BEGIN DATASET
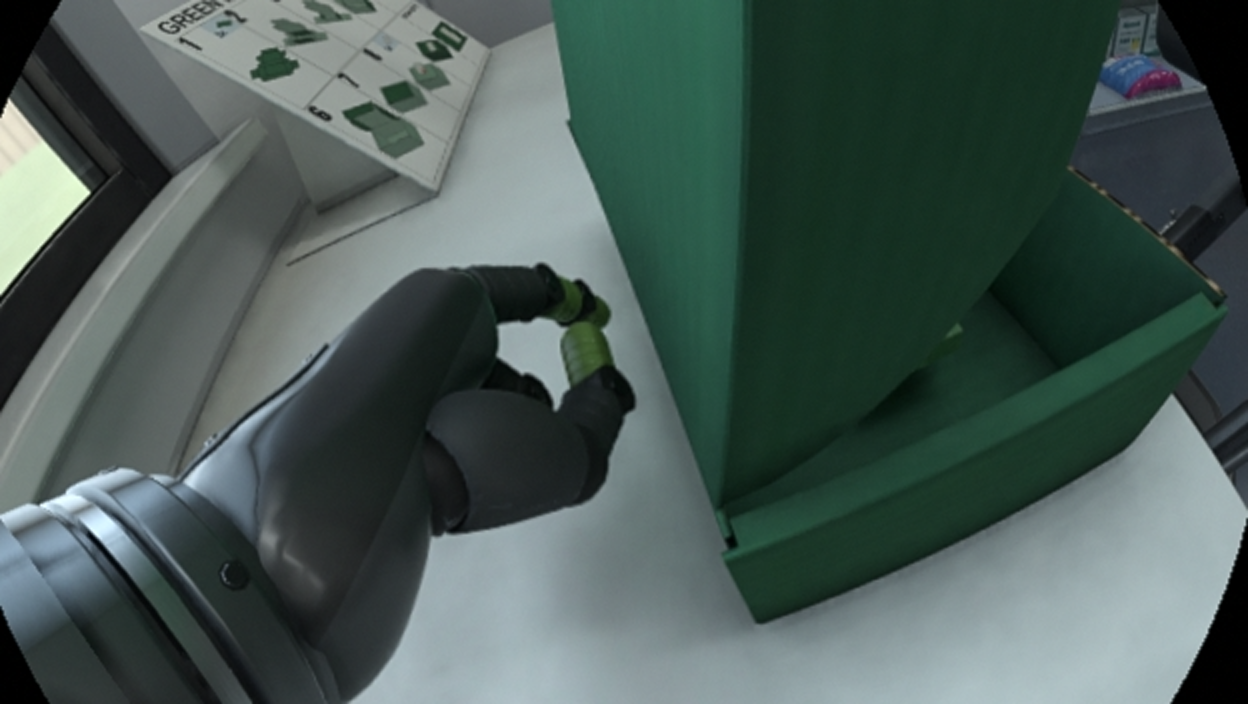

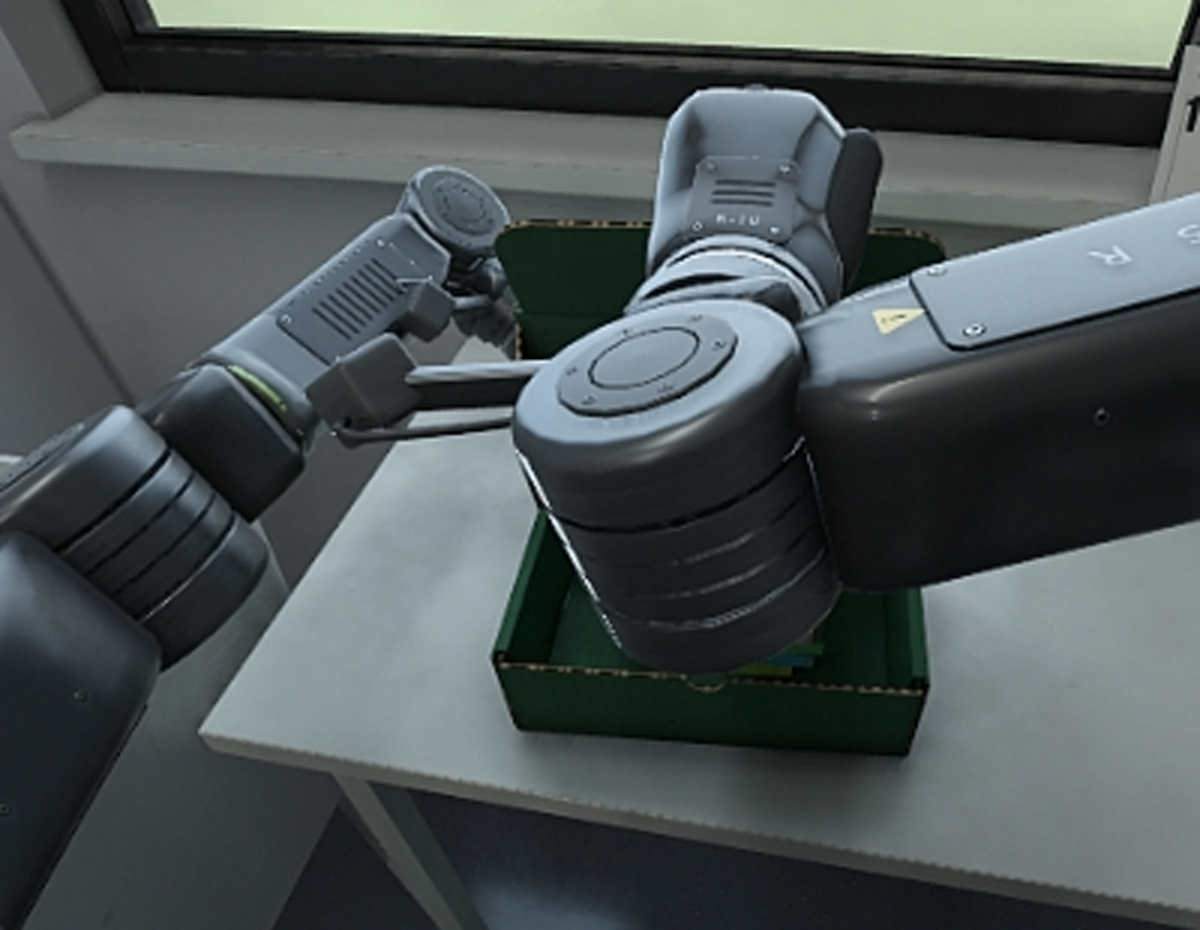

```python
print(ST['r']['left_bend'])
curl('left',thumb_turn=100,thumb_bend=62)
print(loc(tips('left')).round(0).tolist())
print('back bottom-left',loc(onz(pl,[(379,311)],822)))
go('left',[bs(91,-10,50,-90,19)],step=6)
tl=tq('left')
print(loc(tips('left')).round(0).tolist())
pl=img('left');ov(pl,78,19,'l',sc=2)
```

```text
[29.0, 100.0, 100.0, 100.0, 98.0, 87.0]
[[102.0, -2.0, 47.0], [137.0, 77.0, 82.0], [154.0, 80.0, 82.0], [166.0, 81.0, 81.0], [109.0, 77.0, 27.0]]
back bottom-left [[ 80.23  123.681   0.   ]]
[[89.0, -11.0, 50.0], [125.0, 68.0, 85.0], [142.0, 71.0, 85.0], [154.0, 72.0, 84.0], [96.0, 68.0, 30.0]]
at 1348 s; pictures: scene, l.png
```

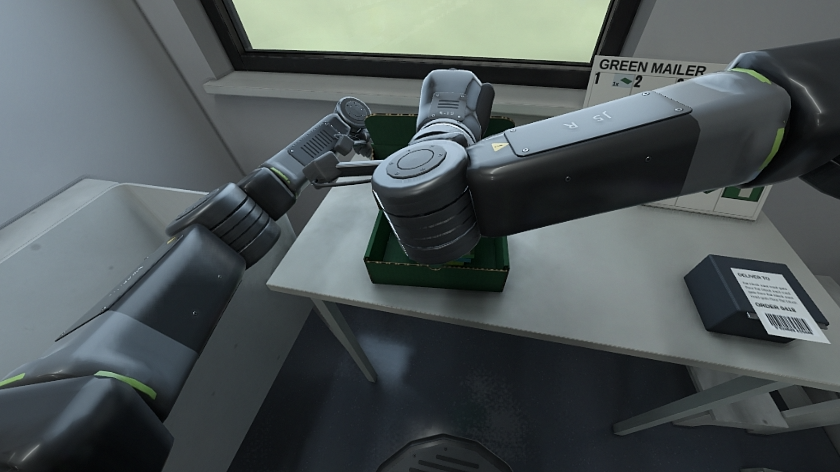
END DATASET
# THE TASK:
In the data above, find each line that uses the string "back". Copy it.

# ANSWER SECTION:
print('back bottom-left',loc(onz(pl,[(379,311)],822)))
back bottom-left [[ 80.23  123.681   0.   ]]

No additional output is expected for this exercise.